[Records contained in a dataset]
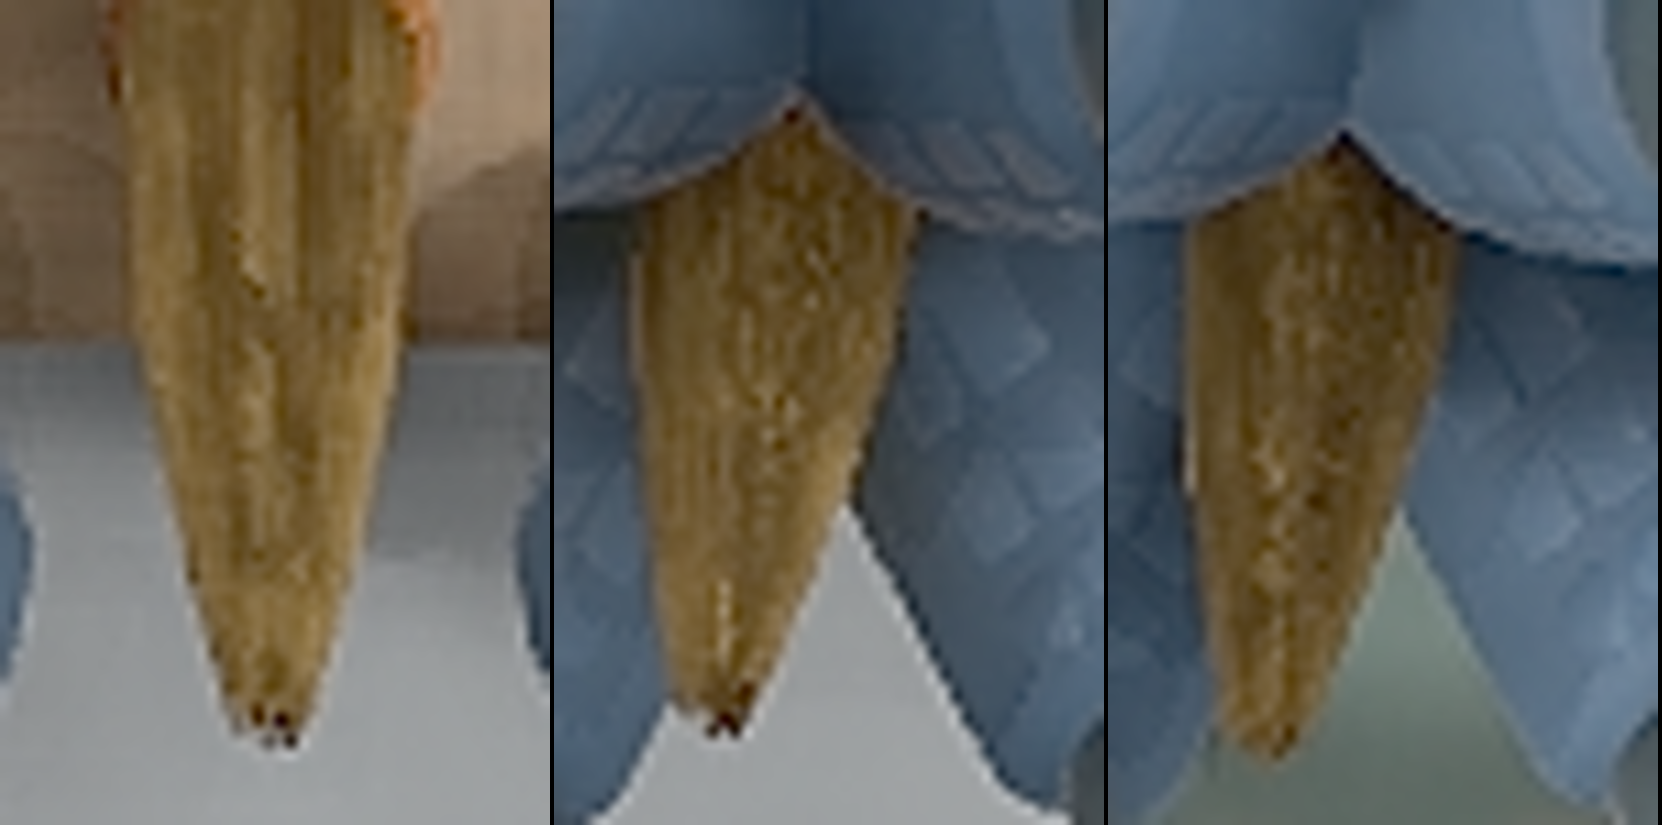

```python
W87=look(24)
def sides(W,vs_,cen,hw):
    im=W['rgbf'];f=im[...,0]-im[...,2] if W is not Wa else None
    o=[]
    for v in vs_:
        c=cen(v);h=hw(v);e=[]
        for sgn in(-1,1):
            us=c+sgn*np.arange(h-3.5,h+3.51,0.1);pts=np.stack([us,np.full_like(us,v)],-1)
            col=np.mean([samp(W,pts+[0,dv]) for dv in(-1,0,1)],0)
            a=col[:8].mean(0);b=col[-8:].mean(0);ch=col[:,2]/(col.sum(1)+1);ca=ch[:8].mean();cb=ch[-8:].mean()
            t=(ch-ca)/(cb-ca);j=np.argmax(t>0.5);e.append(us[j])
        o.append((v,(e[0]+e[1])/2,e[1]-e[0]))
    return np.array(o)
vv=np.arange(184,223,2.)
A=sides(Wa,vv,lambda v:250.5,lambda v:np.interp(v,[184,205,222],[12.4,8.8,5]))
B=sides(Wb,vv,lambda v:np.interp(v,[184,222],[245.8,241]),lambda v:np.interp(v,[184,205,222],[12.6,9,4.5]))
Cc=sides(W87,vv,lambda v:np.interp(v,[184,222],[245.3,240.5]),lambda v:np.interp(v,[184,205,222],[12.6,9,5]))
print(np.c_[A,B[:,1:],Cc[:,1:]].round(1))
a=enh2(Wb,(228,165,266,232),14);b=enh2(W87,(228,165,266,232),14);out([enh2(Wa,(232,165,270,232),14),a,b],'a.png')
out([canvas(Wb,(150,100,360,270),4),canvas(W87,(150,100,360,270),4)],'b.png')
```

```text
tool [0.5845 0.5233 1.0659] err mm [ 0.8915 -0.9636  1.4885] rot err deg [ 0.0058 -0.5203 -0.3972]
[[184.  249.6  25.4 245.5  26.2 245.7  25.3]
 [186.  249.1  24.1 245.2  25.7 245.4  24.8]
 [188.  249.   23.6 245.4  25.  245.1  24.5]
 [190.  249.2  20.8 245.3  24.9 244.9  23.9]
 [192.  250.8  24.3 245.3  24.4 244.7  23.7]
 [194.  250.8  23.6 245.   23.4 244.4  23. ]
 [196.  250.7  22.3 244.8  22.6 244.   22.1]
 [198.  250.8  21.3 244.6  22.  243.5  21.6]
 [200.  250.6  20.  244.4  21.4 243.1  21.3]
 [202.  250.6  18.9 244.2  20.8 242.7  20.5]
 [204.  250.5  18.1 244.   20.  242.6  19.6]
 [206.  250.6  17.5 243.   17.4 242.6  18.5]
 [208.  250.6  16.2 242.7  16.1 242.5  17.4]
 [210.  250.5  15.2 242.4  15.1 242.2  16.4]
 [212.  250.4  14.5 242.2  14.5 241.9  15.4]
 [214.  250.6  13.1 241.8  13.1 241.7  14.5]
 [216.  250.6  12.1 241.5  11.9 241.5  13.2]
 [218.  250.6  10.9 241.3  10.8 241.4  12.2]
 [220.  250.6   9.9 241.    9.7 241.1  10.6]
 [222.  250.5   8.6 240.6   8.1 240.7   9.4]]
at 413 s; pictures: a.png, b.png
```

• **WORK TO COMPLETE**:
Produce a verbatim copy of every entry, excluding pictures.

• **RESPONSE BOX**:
```python
W87=look(24)
def sides(W,vs_,cen,hw):
    im=W['rgbf'];f=im[...,0]-im[...,2] if W is not Wa else None
    o=[]
    for v in vs_:
        c=cen(v);h=hw(v);e=[]
        for sgn in(-1,1):
            us=c+sgn*np.arange(h-3.5,h+3.51,0.1);pts=np.stack([us,np.full_like(us,v)],-1)
            col=np.mean([samp(W,pts+[0,dv]) for dv in(-1,0,1)],0)
            a=col[:8].mean(0);b=col[-8:].mean(0);ch=col[:,2]/(col.sum(1)+1);ca=ch[:8].mean();cb=ch[-8:].mean()
            t=(ch-ca)/(cb-ca);j=np.argmax(t>0.5);e.append(us[j])
        o.append((v,(e[0]+e[1])/2,e[1]-e[0]))
    return np.array(o)
vv=np.arange(184,223,2.)
A=sides(Wa,vv,lambda v:250.5,lambda v:np.interp(v,[184,205,222],[12.4,8.8,5]))
B=sides(Wb,vv,lambda v:np.interp(v,[184,222],[245.8,241]),lambda v:np.interp(v,[184,205,222],[12.6,9,4.5]))
Cc=sides(W87,vv,lambda v:np.interp(v,[184,222],[245.3,240.5]),lambda v:np.interp(v,[184,205,222],[12.6,9,5]))
print(np.c_[A,B[:,1:],Cc[:,1:]].round(1))
a=enh2(Wb,(228,165,266,232),14);b=enh2(W87,(228,165,266,232),14);out([enh2(Wa,(232,165,270,232),14),a,b],'a.png')
out([canvas(Wb,(150,100,360,270),4),canvas(W87,(150,100,360,270),4)],'b.png')
```

```text
tool [0.5845 0.5233 1.0659] err mm [ 0.8915 -0.9636  1.4885] rot err deg [ 0.0058 -0.5203 -0.3972]
[[184.  249.6  25.4 245.5  26.2 245.7  25.3]
 [186.  249.1  24.1 245.2  25.7 245.4  24.8]
 [188.  249.   23.6 245.4  25.  245.1  24.5]
 [190.  249.2  20.8 245.3  24.9 244.9  23.9]
 [192.  250.8  24.3 245.3  24.4 244.7  23.7]
 [194.  250.8  23.6 245.   23.4 244.4  23. ]
 [196.  250.7  22.3 244.8  22.6 244.   22.1]
 [198.  250.8  21.3 244.6  22.  243.5  21.6]
 [200.  250.6  20.  244.4  21.4 243.1  21.3]
 [202.  250.6  18.9 244.2  20.8 242.7  20.5]
 [204.  250.5  18.1 244.   20.  242.6  19.6]
 [206.  250.6  17.5 243.   17.4 242.6  18.5]
 [208.  250.6  16.2 242.7  16.1 242.5  17.4]
 [210.  250.5  15.2 242.4  15.1 242.2  16.4]
 [212.  250.4  14.5 242.2  14.5 241.9  15.4]
 [214.  250.6  13.1 241.8  13.1 241.7  14.5]
 [216.  250.6  12.1 241.5  11.9 241.5  13.2]
 [218.  250.6  10.9 241.3  10.8 241.4  12.2]
 [220.  250.6   9.9 241.    9.7 241.1  10.6]
 [222.  250.5   8.6 240.6   8.1 240.7   9.4]]
at 413 s; pictures: a.png, b.png
```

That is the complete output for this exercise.